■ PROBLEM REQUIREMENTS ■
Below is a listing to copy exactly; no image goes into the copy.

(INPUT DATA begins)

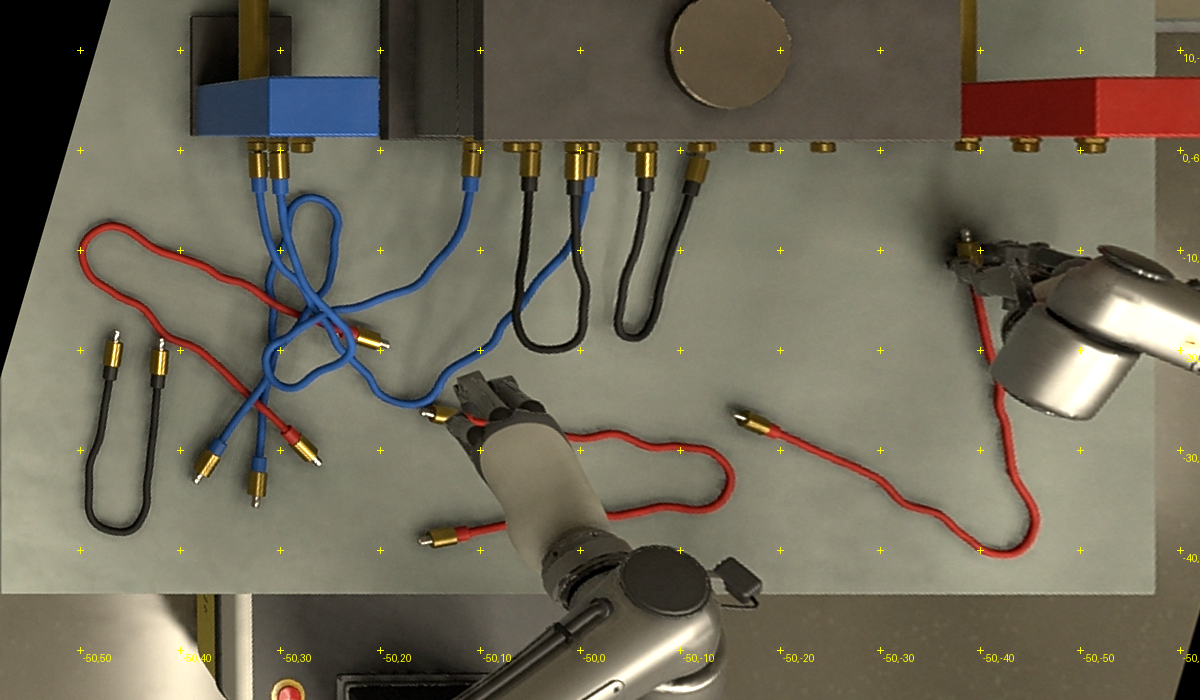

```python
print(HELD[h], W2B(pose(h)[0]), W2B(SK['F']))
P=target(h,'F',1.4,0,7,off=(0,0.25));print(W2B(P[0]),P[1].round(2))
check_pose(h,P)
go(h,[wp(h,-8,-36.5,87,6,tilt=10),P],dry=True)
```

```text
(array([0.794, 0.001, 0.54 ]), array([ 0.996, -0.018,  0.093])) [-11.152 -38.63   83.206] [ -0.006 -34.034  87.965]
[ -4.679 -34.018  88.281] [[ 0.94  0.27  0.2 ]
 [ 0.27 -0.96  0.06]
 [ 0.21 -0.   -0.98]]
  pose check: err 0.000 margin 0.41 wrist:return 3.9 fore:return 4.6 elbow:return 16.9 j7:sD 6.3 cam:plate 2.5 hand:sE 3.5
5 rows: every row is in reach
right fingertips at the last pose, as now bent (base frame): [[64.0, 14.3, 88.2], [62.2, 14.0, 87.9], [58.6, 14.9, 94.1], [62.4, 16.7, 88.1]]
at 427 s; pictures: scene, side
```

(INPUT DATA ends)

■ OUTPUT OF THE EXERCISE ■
```python
print(HELD[h], W2B(pose(h)[0]), W2B(SK['F']))
P=target(h,'F',1.4,0,7,off=(0,0.25));print(W2B(P[0]),P[1].round(2))
check_pose(h,P)
go(h,[wp(h,-8,-36.5,87,6,tilt=10),P],dry=True)
```

```text
(array([0.794, 0.001, 0.54 ]), array([ 0.996, -0.018,  0.093])) [-11.152 -38.63   83.206] [ -0.006 -34.034  87.965]
[ -4.679 -34.018  88.281] [[ 0.94  0.27  0.2 ]
 [ 0.27 -0.96  0.06]
 [ 0.21 -0.   -0.98]]
  pose check: err 0.000 margin 0.41 wrist:return 3.9 fore:return 4.6 elbow:return 16.9 j7:sD 6.3 cam:plate 2.5 hand:sE 3.5
5 rows: every row is in reach
right fingertips at the last pose, as now bent (base frame): [[64.0, 14.3, 88.2], [62.2, 14.0, 87.9], [58.6, 14.9, 94.1], [62.4, 16.7, 88.1]]
at 427 s; pictures: scene, side
```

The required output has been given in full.